26 C.F.R. § 1.6694(a)(4) (emphasis added). 5 This provision dictates that a preparer must have a “reasonable basis” for the position he takes in preparing a return in order to avoid the negligence penalty. The district court’s instruction stated that the preparer’s position need not be reasonable, and therefore conflicted with the regulation. 6 Accordingly, the jury instruction was erroneous as a matter of law.
V.
We reverse the judgment of the district court and direct entry of judgment for the United States on its motion for partial summary judgment. We need not remand (due to the erroneous jury instruction) for a new trial on the issue of penalties under section 6694(a), because Richey’s liability for the negligence penalty under that section is subsumed within his liability for willful understatement under section 6694(b). 7
REVERSED.
Notes
. Section 6694 was amended in December 1989. We refer in this opinion to the version that was in effect at the time Richey committed his violations.
. Section 6694(c)(1) allows a preparer to pay only 15% of the assessed penalties under Section 6694(a) and (b) in order to file a claim for refund and abatement of penalties.
. We note that even though the district court did not instruct the jury on Richey’s fair notice defense at his criminal trial, the instruction on willfulness was completely consistent with Cheek. See Instruction Nos. 12 and 44, ER at 38. Furthermore, it appears that Richey never offered an exculpatory instruction based on his fair notice defense and never objected to the primary instruction on willfulness that was given to the jury.
. Richey contends that Jury Instruction No. 14 was a proper statement of the law based on Cheek, and therefore was not an erroneous instruction on negligence.
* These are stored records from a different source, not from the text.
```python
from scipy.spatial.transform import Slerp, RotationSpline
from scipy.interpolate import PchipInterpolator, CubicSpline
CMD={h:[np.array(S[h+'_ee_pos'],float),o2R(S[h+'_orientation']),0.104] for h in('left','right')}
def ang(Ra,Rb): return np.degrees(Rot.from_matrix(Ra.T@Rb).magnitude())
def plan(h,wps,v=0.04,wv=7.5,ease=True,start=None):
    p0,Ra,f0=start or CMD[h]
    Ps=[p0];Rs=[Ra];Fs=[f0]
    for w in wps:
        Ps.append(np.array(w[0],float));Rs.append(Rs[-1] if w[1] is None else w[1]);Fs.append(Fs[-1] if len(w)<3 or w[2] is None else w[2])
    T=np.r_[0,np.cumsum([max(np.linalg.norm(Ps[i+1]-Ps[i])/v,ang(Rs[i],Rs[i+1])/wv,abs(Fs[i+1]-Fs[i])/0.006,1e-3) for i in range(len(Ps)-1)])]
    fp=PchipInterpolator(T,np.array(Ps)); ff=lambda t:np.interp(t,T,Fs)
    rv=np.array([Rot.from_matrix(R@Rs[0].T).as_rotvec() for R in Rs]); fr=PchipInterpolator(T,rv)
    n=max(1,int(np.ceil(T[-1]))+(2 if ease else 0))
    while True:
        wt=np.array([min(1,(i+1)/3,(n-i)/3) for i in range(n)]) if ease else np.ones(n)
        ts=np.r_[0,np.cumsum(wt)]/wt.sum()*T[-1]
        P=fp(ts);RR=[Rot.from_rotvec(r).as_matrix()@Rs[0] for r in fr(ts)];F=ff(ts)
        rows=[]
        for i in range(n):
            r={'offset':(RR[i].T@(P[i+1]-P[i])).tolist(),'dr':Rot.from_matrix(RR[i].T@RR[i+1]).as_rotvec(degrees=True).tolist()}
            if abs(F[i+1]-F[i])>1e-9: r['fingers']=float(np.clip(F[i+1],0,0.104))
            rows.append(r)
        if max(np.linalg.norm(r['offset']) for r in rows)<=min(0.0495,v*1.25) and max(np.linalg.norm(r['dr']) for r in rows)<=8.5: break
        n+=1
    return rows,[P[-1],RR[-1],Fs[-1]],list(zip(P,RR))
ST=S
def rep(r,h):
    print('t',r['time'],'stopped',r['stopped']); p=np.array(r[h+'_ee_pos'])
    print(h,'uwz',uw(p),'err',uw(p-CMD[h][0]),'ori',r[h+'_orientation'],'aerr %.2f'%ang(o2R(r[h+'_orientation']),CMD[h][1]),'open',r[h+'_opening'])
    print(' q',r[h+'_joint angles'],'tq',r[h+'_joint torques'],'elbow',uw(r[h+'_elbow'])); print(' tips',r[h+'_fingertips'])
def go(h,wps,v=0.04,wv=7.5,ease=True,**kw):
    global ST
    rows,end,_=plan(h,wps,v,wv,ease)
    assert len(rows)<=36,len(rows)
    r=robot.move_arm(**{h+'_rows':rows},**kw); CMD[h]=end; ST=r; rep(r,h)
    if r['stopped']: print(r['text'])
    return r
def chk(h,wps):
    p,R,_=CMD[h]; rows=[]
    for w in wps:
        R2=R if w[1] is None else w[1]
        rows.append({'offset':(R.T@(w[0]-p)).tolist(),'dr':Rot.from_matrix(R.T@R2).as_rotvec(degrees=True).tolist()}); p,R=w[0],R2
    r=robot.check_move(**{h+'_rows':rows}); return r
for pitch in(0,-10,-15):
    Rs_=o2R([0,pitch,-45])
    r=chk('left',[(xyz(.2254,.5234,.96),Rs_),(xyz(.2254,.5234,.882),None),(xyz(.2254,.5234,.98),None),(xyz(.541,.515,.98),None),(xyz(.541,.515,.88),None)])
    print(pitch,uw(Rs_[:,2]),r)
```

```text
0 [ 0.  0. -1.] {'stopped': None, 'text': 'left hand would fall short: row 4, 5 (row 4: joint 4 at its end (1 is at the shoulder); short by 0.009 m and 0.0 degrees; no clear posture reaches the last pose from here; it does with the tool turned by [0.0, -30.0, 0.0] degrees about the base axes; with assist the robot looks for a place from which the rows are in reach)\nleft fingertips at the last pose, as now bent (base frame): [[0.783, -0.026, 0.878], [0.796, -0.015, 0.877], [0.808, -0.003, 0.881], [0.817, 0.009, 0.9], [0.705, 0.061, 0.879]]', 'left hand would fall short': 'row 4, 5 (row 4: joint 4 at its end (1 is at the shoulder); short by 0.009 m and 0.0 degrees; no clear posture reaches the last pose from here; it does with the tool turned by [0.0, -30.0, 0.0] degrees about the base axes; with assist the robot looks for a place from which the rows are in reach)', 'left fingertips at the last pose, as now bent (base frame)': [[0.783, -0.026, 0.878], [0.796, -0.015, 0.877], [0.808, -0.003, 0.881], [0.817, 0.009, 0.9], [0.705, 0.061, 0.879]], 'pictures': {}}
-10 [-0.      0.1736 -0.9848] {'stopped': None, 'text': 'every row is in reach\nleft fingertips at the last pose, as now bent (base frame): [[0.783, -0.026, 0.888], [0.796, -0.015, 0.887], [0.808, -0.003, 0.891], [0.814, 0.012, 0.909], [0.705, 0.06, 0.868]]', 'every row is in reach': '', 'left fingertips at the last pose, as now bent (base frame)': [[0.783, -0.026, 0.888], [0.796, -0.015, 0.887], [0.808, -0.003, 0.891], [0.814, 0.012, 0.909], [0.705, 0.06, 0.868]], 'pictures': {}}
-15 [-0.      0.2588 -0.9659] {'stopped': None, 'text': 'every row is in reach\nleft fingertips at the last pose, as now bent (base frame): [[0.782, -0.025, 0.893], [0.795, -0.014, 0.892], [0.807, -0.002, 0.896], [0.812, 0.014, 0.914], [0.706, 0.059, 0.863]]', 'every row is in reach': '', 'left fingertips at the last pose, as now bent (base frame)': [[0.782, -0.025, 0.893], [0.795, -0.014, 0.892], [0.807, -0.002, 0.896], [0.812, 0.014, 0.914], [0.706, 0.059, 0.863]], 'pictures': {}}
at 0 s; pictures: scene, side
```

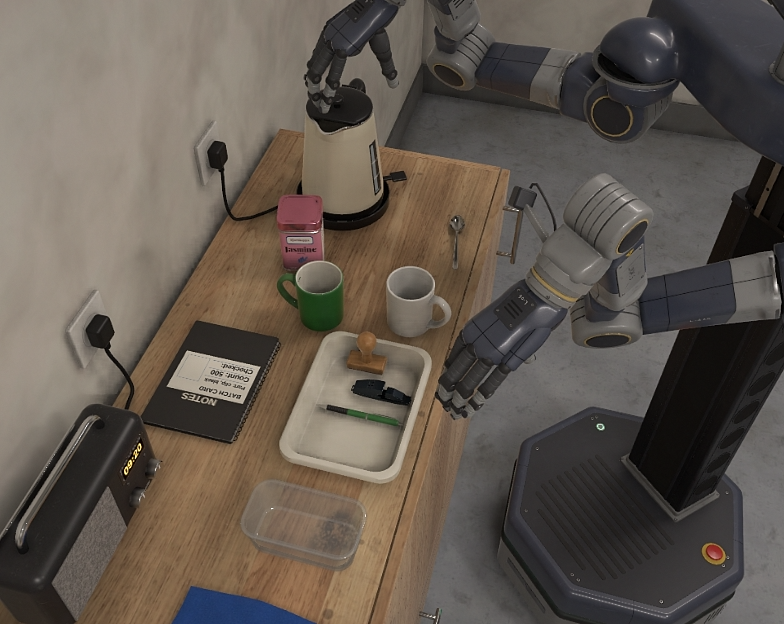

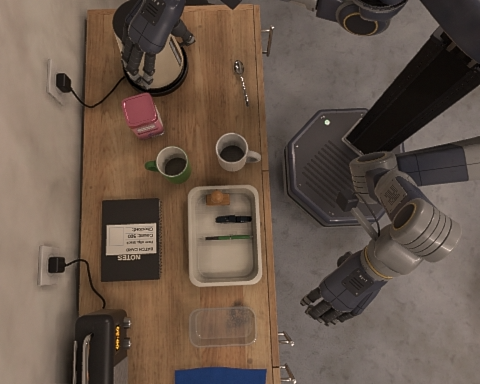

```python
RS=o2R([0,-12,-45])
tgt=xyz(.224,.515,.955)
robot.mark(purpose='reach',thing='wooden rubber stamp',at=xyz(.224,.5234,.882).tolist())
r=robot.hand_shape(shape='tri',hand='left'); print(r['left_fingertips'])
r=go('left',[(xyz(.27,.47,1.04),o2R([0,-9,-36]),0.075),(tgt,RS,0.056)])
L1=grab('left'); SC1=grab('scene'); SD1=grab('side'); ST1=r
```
However, Richey overlooks the fact that Cheek addressed only the standard for determining '‘willfulness,” not the standard for determining "negligence” in a civil suit.
. This provision has been amended, effective for documents prepared after December 31, 1991, in accord with the amendment to 26 U.S.C. § 6694. We refer to the version of the regulation which corresponds to the version of the statute under which Richey was assessed penalties.
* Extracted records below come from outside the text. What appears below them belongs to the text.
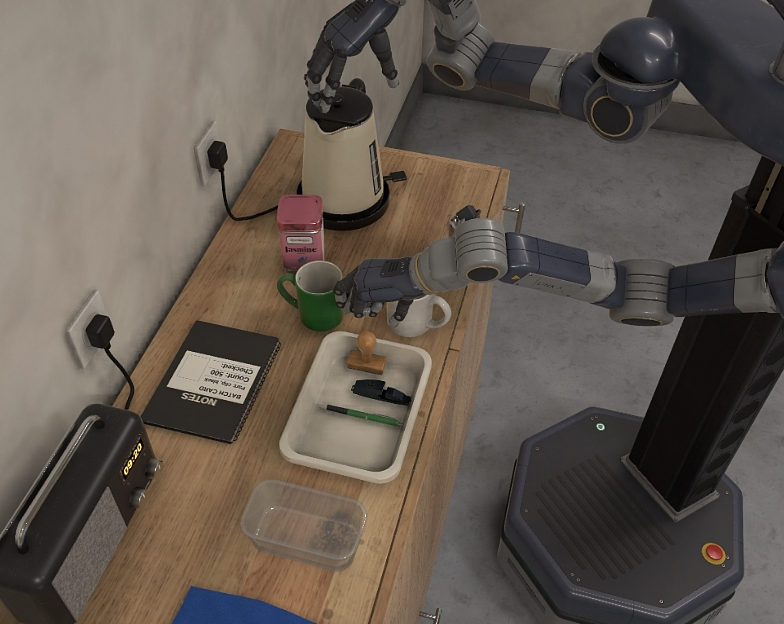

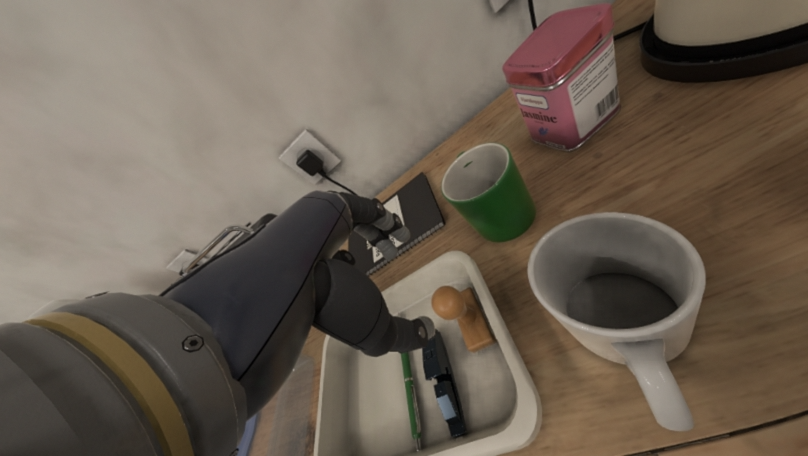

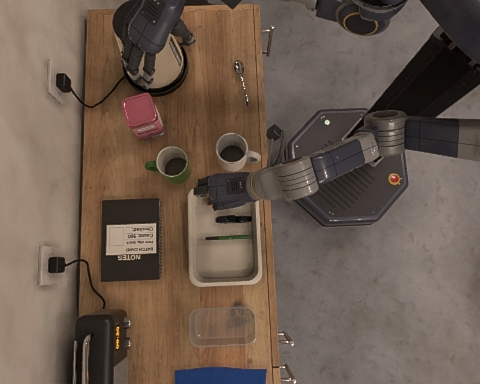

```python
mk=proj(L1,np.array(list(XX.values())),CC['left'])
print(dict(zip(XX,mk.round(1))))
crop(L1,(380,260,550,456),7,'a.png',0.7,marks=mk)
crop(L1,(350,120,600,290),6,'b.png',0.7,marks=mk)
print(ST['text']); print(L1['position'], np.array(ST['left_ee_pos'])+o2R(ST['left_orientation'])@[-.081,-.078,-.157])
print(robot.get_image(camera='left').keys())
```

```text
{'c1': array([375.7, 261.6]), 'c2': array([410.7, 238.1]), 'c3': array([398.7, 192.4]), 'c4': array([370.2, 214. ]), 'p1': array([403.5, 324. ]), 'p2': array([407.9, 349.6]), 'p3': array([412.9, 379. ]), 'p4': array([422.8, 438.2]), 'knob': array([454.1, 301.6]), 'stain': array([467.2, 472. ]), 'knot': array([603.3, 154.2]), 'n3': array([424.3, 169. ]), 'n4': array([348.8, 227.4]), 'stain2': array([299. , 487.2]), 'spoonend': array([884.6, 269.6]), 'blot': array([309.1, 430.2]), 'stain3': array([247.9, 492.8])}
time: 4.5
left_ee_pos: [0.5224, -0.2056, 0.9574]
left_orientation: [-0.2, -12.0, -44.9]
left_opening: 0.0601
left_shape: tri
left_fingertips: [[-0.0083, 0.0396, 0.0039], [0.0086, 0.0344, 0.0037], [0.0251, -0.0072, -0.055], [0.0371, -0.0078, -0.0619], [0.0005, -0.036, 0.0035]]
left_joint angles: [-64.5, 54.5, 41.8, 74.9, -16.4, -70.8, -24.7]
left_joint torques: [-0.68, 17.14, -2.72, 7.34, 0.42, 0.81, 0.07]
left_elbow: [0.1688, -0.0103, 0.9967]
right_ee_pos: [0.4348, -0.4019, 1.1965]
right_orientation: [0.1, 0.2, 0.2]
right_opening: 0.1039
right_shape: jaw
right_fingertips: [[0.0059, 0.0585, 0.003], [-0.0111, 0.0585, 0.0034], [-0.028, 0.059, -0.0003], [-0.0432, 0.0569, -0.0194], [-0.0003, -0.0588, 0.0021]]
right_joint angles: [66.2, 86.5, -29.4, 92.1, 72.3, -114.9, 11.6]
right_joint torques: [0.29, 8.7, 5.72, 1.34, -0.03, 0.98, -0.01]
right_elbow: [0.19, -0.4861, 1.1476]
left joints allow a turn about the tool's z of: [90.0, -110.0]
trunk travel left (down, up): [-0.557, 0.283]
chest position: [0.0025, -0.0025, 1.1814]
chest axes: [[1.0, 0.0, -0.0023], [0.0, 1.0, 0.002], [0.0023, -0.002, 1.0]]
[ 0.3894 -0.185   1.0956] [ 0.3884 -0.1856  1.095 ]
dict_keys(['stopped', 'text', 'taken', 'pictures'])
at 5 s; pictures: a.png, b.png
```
. Furthermore, as the government notes, the jury instruction conflicts (and the regulation is fully consistent) with the general legal concept of negligence — i.e., the failure to act with the ordinary care and prudence of a reasonable person. See e.g., Keeton, Prosser and Keeton on Torts, Fifth Edition at 173-175 (1984).
.Section 6694(b) provides that "the amount of the penalty payable by any person by reason of this subsection shall be reduced by the amount of the penalty paid by such person by reason of subsection (a).”